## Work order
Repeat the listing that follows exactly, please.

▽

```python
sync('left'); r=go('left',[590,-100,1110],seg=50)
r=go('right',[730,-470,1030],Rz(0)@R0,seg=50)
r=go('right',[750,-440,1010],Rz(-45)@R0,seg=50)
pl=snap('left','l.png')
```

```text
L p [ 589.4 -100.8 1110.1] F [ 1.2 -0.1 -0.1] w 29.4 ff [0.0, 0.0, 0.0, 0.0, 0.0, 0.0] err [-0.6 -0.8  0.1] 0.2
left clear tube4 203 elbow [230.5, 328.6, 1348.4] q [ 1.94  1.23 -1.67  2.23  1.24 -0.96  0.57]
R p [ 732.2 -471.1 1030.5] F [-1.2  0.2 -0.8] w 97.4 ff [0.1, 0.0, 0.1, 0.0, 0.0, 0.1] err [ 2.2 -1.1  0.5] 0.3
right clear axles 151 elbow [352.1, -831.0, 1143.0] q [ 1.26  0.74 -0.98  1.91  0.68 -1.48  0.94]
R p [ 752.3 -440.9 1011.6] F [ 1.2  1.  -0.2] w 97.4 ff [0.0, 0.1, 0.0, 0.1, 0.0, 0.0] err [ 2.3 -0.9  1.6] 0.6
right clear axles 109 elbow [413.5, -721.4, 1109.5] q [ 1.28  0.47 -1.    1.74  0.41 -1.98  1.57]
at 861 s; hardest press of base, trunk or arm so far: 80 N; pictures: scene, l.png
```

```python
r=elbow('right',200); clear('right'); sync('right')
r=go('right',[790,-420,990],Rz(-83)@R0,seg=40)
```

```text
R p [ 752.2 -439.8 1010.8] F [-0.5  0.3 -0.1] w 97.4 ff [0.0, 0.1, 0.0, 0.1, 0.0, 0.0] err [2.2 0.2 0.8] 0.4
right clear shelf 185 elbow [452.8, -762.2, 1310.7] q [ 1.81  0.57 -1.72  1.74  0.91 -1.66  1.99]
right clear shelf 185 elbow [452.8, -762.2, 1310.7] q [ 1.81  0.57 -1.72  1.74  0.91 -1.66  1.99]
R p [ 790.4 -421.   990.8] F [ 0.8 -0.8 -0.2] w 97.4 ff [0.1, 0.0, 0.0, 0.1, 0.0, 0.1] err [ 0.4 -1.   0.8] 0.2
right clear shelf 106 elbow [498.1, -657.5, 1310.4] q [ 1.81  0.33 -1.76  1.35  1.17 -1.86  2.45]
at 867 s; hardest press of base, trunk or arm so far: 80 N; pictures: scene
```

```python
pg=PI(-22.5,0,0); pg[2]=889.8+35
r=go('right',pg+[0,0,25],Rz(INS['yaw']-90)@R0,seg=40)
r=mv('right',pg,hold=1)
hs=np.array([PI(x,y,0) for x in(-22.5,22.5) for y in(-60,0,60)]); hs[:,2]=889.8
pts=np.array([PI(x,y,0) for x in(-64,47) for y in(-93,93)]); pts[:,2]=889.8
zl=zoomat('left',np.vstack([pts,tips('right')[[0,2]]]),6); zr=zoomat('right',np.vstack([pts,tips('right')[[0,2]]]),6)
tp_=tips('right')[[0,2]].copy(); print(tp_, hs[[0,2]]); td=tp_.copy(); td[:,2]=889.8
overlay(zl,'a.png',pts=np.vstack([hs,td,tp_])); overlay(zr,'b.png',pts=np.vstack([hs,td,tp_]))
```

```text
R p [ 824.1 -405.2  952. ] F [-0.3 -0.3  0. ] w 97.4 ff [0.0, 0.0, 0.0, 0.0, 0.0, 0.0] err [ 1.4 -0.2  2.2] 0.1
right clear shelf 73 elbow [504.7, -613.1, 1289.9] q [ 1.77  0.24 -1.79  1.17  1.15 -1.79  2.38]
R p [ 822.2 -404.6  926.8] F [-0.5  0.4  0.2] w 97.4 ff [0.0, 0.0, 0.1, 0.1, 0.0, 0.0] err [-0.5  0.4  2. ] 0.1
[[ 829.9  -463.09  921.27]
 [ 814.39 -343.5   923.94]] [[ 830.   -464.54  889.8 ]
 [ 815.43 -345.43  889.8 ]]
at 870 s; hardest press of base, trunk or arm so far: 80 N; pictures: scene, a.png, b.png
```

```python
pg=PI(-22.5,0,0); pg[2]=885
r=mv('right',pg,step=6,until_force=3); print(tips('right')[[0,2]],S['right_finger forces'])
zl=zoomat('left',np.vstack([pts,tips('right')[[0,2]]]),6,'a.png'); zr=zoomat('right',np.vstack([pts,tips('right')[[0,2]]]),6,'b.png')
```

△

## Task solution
```python
sync('left'); r=go('left',[590,-100,1110],seg=50)
r=go('right',[730,-470,1030],Rz(0)@R0,seg=50)
r=go('right',[750,-440,1010],Rz(-45)@R0,seg=50)
pl=snap('left','l.png')
```

```text
L p [ 589.4 -100.8 1110.1] F [ 1.2 -0.1 -0.1] w 29.4 ff [0.0, 0.0, 0.0, 0.0, 0.0, 0.0] err [-0.6 -0.8  0.1] 0.2
left clear tube4 203 elbow [230.5, 328.6, 1348.4] q [ 1.94  1.23 -1.67  2.23  1.24 -0.96  0.57]
R p [ 732.2 -471.1 1030.5] F [-1.2  0.2 -0.8] w 97.4 ff [0.1, 0.0, 0.1, 0.0, 0.0, 0.1] err [ 2.2 -1.1  0.5] 0.3
right clear axles 151 elbow [352.1, -831.0, 1143.0] q [ 1.26  0.74 -0.98  1.91  0.68 -1.48  0.94]
R p [ 752.3 -440.9 1011.6] F [ 1.2  1.  -0.2] w 97.4 ff [0.0, 0.1, 0.0, 0.1, 0.0, 0.0] err [ 2.3 -0.9  1.6] 0.6
right clear axles 109 elbow [413.5, -721.4, 1109.5] q [ 1.28  0.47 -1.    1.74  0.41 -1.98  1.57]
at 861 s; hardest press of base, trunk or arm so far: 80 N; pictures: scene, l.png
```

```python
r=elbow('right',200); clear('right'); sync('right')
r=go('right',[790,-420,990],Rz(-83)@R0,seg=40)
```

```text
R p [ 752.2 -439.8 1010.8] F [-0.5  0.3 -0.1] w 97.4 ff [0.0, 0.1, 0.0, 0.1, 0.0, 0.0] err [2.2 0.2 0.8] 0.4
right clear shelf 185 elbow [452.8, -762.2, 1310.7] q [ 1.81  0.57 -1.72  1.74  0.91 -1.66  1.99]
right clear shelf 185 elbow [452.8, -762.2, 1310.7] q [ 1.81  0.57 -1.72  1.74  0.91 -1.66  1.99]
R p [ 790.4 -421.   990.8] F [ 0.8 -0.8 -0.2] w 97.4 ff [0.1, 0.0, 0.0, 0.1, 0.0, 0.1] err [ 0.4 -1.   0.8] 0.2
right clear shelf 106 elbow [498.1, -657.5, 1310.4] q [ 1.81  0.33 -1.76  1.35  1.17 -1.86  2.45]
at 867 s; hardest press of base, trunk or arm so far: 80 N; pictures: scene
```

```python
pg=PI(-22.5,0,0); pg[2]=889.8+35
r=go('right',pg+[0,0,25],Rz(INS['yaw']-90)@R0,seg=40)
r=mv('right',pg,hold=1)
hs=np.array([PI(x,y,0) for x in(-22.5,22.5) for y in(-60,0,60)]); hs[:,2]=889.8
pts=np.array([PI(x,y,0) for x in(-64,47) for y in(-93,93)]); pts[:,2]=889.8
zl=zoomat('left',np.vstack([pts,tips('right')[[0,2]]]),6); zr=zoomat('right',np.vstack([pts,tips('right')[[0,2]]]),6)
tp_=tips('right')[[0,2]].copy(); print(tp_, hs[[0,2]]); td=tp_.copy(); td[:,2]=889.8
overlay(zl,'a.png',pts=np.vstack([hs,td,tp_])); overlay(zr,'b.png',pts=np.vstack([hs,td,tp_]))
```

```text
R p [ 824.1 -405.2  952. ] F [-0.3 -0.3  0. ] w 97.4 ff [0.0, 0.0, 0.0, 0.0, 0.0, 0.0] err [ 1.4 -0.2  2.2] 0.1
right clear shelf 73 elbow [504.7, -613.1, 1289.9] q [ 1.77  0.24 -1.79  1.17  1.15 -1.79  2.38]
R p [ 822.2 -404.6  926.8] F [-0.5  0.4  0.2] w 97.4 ff [0.0, 0.0, 0.1, 0.1, 0.0, 0.0] err [-0.5  0.4  2. ] 0.1
[[ 829.9  -463.09  921.27]
 [ 814.39 -343.5   923.94]] [[ 830.   -464.54  889.8 ]
 [ 815.43 -345.43  889.8 ]]
at 870 s; hardest press of base, trunk or arm so far: 80 N; pictures: scene, a.png, b.png
```

```python
pg=PI(-22.5,0,0); pg[2]=885
r=mv('right',pg,step=6,until_force=3); print(tips('right')[[0,2]],S['right_finger forces'])
zl=zoomat('left',np.vstack([pts,tips('right')[[0,2]]]),6,'a.png'); zr=zoomat('right',np.vstack([pts,tips('right')[[0,2]]]),6,'b.png')
```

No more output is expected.